Everyone I used as an example above was great at one thing, but also good at a few other things that made them much more valuable.

Hannah Phillips is a great artist / designer, and she knows how to do social media marketing to sell her work.

Neil Soni is a great salesman, and he knows enough about beer brewing to start a business in it.

Matthew Barby is a great marketer, and he knows enough about writing and design to create a great site.

None of these people picked just one thing and focused relentlessly on it, they gave themselves the freedom to try out other skills and combine it into their own unique skillset. One that made them more valuable, and gave them more freedom to go after work they were excited about.
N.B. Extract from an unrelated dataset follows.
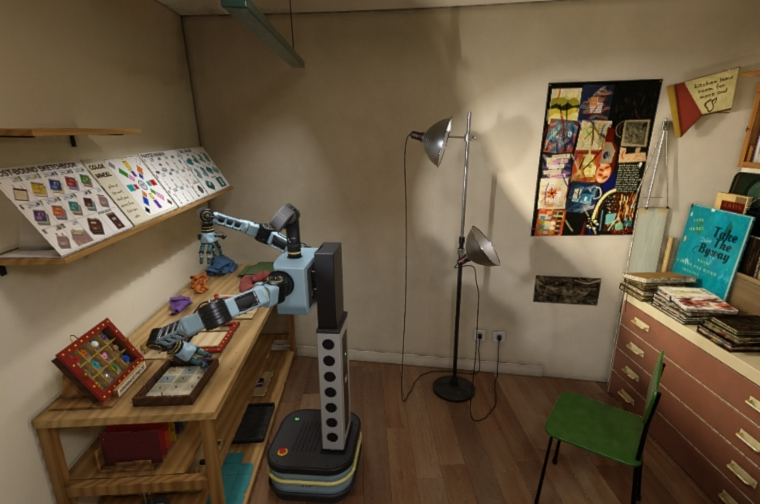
In whatever field you’re interested in working in, it pays to ask yourself what other skills go well with it, and then develop your own unique combination of them to give yourself a competitive advantage. Whoever you’re trying to work with has likely seen plenty of great writers, photographers, designers, but how many writers who can market their work, photographers who can also manage event productions, and designers who can also program their own prototypes?

Luckily, the exercise we did at the beginning perfectly sets you up for this. You shouldn’t pick just one of those skills, but rather sample all of them, get some competency in each that you’re interested in, and then go deep on the one that really grabs you.

If you can try out three, four, five skills that are appealing, even for just a month, you’ll get good enough to be able to do some of your own work with that skill to supplement your primary skill. And as those supplementary skills get used in the course of practicing your primary skill, they’ll improve as well.

Getting Started

You now have a roadmap for identifying skills you may want to develop, and a framework for how you might combine them in the future.

All you have to do is:

  1. Do the exercise at the beginning of this article
  2. Pick one of the skills you end up with to start trying out
  3. Start using the sandbox method to develop that skill

If you discover after a month or two that you don’t like that skill very much after all, then no problem! Try something else, and rest assured that the time you already invested is still valuable towards making you a generalizing specialist.

You have plenty of time to experiment, and you don’t have to get it right the first time.